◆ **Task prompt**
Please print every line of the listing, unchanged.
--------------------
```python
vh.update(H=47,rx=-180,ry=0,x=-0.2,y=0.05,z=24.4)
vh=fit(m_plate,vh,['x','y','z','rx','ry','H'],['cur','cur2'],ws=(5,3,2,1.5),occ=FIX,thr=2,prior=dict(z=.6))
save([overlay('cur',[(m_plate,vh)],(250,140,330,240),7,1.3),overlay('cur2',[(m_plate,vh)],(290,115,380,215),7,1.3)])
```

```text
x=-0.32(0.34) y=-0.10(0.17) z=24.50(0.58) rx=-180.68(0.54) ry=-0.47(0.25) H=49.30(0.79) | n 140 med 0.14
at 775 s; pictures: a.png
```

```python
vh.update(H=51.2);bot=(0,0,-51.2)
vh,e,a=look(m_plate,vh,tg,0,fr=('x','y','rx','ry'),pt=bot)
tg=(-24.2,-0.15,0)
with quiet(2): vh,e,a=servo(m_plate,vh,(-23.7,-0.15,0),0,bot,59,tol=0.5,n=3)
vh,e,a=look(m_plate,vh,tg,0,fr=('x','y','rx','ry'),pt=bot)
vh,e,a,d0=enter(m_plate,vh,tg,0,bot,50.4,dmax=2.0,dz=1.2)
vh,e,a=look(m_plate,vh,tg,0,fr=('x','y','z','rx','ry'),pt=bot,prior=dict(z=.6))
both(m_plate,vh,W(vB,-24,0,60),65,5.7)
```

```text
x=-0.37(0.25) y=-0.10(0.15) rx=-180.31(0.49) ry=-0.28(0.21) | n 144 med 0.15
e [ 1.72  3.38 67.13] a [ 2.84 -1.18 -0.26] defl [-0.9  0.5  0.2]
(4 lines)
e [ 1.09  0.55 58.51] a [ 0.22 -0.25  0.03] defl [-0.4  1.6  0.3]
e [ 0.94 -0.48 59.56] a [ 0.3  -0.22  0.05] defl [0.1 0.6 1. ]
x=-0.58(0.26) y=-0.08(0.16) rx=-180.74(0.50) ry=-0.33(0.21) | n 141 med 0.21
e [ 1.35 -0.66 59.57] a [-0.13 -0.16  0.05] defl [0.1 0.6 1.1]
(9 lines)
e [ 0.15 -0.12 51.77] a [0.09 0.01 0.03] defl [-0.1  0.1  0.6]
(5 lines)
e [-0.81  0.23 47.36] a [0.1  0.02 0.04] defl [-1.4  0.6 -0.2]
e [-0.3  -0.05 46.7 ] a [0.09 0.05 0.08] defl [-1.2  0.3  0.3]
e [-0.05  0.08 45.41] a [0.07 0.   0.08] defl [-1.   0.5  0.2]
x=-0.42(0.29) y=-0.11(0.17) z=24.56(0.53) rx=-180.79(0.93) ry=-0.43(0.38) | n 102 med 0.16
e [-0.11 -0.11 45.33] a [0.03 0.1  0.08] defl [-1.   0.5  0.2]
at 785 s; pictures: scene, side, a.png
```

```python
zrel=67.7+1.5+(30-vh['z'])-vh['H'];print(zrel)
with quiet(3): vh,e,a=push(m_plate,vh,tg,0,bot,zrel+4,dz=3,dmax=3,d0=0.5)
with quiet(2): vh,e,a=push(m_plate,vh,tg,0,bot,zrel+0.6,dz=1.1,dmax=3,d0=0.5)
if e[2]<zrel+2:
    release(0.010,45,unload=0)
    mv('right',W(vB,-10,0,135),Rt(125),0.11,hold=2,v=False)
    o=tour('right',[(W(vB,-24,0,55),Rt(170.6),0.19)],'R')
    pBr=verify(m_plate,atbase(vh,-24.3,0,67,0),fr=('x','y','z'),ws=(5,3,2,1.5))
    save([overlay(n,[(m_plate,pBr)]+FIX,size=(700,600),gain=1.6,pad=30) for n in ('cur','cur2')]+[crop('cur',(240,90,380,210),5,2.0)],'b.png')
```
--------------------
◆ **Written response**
```python
vh.update(H=47,rx=-180,ry=0,x=-0.2,y=0.05,z=24.4)
vh=fit(m_plate,vh,['x','y','z','rx','ry','H'],['cur','cur2'],ws=(5,3,2,1.5),occ=FIX,thr=2,prior=dict(z=.6))
save([overlay('cur',[(m_plate,vh)],(250,140,330,240),7,1.3),overlay('cur2',[(m_plate,vh)],(290,115,380,215),7,1.3)])
```

```text
x=-0.32(0.34) y=-0.10(0.17) z=24.50(0.58) rx=-180.68(0.54) ry=-0.47(0.25) H=49.30(0.79) | n 140 med 0.14
at 775 s; pictures: a.png
```

```python
vh.update(H=51.2);bot=(0,0,-51.2)
vh,e,a=look(m_plate,vh,tg,0,fr=('x','y','rx','ry'),pt=bot)
tg=(-24.2,-0.15,0)
with quiet(2): vh,e,a=servo(m_plate,vh,(-23.7,-0.15,0),0,bot,59,tol=0.5,n=3)
vh,e,a=look(m_plate,vh,tg,0,fr=('x','y','rx','ry'),pt=bot)
vh,e,a,d0=enter(m_plate,vh,tg,0,bot,50.4,dmax=2.0,dz=1.2)
vh,e,a=look(m_plate,vh,tg,0,fr=('x','y','z','rx','ry'),pt=bot,prior=dict(z=.6))
both(m_plate,vh,W(vB,-24,0,60),65,5.7)
```

```text
x=-0.37(0.25) y=-0.10(0.15) rx=-180.31(0.49) ry=-0.28(0.21) | n 144 med 0.15
e [ 1.72  3.38 67.13] a [ 2.84 -1.18 -0.26] defl [-0.9  0.5  0.2]
(4 lines)
e [ 1.09  0.55 58.51] a [ 0.22 -0.25  0.03] defl [-0.4  1.6  0.3]
e [ 0.94 -0.48 59.56] a [ 0.3  -0.22  0.05] defl [0.1 0.6 1. ]
x=-0.58(0.26) y=-0.08(0.16) rx=-180.74(0.50) ry=-0.33(0.21) | n 141 med 0.21
e [ 1.35 -0.66 59.57] a [-0.13 -0.16  0.05] defl [0.1 0.6 1.1]
(9 lines)
e [ 0.15 -0.12 51.77] a [0.09 0.01 0.03] defl [-0.1  0.1  0.6]
(5 lines)
e [-0.81  0.23 47.36] a [0.1  0.02 0.04] defl [-1.4  0.6 -0.2]
e [-0.3  -0.05 46.7 ] a [0.09 0.05 0.08] defl [-1.2  0.3  0.3]
e [-0.05  0.08 45.41] a [0.07 0.   0.08] defl [-1.   0.5  0.2]
x=-0.42(0.29) y=-0.11(0.17) z=24.56(0.53) rx=-180.79(0.93) ry=-0.43(0.38) | n 102 med 0.16
e [-0.11 -0.11 45.33] a [0.03 0.1  0.08] defl [-1.   0.5  0.2]
at 785 s; pictures: scene, side, a.png
```

```python
zrel=67.7+1.5+(30-vh['z'])-vh['H'];print(zrel)
with quiet(3): vh,e,a=push(m_plate,vh,tg,0,bot,zrel+4,dz=3,dmax=3,d0=0.5)
with quiet(2): vh,e,a=push(m_plate,vh,tg,0,bot,zrel+0.6,dz=1.1,dmax=3,d0=0.5)
if e[2]<zrel+2:
    release(0.010,45,unload=0)
    mv('right',W(vB,-10,0,135),Rt(125),0.11,hold=2,v=False)
    o=tour('right',[(W(vB,-24,0,55),Rt(170.6),0.19)],'R')
    pBr=verify(m_plate,atbase(vh,-24.3,0,67,0),fr=('x','y','z'),ws=(5,3,2,1.5))
    save([overlay(n,[(m_plate,pBr)]+FIX,size=(700,600),gain=1.6,pad=30) for n in ('cur','cur2')]+[crop('cur',(240,90,380,210),5,2.0)],'b.png')
```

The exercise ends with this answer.